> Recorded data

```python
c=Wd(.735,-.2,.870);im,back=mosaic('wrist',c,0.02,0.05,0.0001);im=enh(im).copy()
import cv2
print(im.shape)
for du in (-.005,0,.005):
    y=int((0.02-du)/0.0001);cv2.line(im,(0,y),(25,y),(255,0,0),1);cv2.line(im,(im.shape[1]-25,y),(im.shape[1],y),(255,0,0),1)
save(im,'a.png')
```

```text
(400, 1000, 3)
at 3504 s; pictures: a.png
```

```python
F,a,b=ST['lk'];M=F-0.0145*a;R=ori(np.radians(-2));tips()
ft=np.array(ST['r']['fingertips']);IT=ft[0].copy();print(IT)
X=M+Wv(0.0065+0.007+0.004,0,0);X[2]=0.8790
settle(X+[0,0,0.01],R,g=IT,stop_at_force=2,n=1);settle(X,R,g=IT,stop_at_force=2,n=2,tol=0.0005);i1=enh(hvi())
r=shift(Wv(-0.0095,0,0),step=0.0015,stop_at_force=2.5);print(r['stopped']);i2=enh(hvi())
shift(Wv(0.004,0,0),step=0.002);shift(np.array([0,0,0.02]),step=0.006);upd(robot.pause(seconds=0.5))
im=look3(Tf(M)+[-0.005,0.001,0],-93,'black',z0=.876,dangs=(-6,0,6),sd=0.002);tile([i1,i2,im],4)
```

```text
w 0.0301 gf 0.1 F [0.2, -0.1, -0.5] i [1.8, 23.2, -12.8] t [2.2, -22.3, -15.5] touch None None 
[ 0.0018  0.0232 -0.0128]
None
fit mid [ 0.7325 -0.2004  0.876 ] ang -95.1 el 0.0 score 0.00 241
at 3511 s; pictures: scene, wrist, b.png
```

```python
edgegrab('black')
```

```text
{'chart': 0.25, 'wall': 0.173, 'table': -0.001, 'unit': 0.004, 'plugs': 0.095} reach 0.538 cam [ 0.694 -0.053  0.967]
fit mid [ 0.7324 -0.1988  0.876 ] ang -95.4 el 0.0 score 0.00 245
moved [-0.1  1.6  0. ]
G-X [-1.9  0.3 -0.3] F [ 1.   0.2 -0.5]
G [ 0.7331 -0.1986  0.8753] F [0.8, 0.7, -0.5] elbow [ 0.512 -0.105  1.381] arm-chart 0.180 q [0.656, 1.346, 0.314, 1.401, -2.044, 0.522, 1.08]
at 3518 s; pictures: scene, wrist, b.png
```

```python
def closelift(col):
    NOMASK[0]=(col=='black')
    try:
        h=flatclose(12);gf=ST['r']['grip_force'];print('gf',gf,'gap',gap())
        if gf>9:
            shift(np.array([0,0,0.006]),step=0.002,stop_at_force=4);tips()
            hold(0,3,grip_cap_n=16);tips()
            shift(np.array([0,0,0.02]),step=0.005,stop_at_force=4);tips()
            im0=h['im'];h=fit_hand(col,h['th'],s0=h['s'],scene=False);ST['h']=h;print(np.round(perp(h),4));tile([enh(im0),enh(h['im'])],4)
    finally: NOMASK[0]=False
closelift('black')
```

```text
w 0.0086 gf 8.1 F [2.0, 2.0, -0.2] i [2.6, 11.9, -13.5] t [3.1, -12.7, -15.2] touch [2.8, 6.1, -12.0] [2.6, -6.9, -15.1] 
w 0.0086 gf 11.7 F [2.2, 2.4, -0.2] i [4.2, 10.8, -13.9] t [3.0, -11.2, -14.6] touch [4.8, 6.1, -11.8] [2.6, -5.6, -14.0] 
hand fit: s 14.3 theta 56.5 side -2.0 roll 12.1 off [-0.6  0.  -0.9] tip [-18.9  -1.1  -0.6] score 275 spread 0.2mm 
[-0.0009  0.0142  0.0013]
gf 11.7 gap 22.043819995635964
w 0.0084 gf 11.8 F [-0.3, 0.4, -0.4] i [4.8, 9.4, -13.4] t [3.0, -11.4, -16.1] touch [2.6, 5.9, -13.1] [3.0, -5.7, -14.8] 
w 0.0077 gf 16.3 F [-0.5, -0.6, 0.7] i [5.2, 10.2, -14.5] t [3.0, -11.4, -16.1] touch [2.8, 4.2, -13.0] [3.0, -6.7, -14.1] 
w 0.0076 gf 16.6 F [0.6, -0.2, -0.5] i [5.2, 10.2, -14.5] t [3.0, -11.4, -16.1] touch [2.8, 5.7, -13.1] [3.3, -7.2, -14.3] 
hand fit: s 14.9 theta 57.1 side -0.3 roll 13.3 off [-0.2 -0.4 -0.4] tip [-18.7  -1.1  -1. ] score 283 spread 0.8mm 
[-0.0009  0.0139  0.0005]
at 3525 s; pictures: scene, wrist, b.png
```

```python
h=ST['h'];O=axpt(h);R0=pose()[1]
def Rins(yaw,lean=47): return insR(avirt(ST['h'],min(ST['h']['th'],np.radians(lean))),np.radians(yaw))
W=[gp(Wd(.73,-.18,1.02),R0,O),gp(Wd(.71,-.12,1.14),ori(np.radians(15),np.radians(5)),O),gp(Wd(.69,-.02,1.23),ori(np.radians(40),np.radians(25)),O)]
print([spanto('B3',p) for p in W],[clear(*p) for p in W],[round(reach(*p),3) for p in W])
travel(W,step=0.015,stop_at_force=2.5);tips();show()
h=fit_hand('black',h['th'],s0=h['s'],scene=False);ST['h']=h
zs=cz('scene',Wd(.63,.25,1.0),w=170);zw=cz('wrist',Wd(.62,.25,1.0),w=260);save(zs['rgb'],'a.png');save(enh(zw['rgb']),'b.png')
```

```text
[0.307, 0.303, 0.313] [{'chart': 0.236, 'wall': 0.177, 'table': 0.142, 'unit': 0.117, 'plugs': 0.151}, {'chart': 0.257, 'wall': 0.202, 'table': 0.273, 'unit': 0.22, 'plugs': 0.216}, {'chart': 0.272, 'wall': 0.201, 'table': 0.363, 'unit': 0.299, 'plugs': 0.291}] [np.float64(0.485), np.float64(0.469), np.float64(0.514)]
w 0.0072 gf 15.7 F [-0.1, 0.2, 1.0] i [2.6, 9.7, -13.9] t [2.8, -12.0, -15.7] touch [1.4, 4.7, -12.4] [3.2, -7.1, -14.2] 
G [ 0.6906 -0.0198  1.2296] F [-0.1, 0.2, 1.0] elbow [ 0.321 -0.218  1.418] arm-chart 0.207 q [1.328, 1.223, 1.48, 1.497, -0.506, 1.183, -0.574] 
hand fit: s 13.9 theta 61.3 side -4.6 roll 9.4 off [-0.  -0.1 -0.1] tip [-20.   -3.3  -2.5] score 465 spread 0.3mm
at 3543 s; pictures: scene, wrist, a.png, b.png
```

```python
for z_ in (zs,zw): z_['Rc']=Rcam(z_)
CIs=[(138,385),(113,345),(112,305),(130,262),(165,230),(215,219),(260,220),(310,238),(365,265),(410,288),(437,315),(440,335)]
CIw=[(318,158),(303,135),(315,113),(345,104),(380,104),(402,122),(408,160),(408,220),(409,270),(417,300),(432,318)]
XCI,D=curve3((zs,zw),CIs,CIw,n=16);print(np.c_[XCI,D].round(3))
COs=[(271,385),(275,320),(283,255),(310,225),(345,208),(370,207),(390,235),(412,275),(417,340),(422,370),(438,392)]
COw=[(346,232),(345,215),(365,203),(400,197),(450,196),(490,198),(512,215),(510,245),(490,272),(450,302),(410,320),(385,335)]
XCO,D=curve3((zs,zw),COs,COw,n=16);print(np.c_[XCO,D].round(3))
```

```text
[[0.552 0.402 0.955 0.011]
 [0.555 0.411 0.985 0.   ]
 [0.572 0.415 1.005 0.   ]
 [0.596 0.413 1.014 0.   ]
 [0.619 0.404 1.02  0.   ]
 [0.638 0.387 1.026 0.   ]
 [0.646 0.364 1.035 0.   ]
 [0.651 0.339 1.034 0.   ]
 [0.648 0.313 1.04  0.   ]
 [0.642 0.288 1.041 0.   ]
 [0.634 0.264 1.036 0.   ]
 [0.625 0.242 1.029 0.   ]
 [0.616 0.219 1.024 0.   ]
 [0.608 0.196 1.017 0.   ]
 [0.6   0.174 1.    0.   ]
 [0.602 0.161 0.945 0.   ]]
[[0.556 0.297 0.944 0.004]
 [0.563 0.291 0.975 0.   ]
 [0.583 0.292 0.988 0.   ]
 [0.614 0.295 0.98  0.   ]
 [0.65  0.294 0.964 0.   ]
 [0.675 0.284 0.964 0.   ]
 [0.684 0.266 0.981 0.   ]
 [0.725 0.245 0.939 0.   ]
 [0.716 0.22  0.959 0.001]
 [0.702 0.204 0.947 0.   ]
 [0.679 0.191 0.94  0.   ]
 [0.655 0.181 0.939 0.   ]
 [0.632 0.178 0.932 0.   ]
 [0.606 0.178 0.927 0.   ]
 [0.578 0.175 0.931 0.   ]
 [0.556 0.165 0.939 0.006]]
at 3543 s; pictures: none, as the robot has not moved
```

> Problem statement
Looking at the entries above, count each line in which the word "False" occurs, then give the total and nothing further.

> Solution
3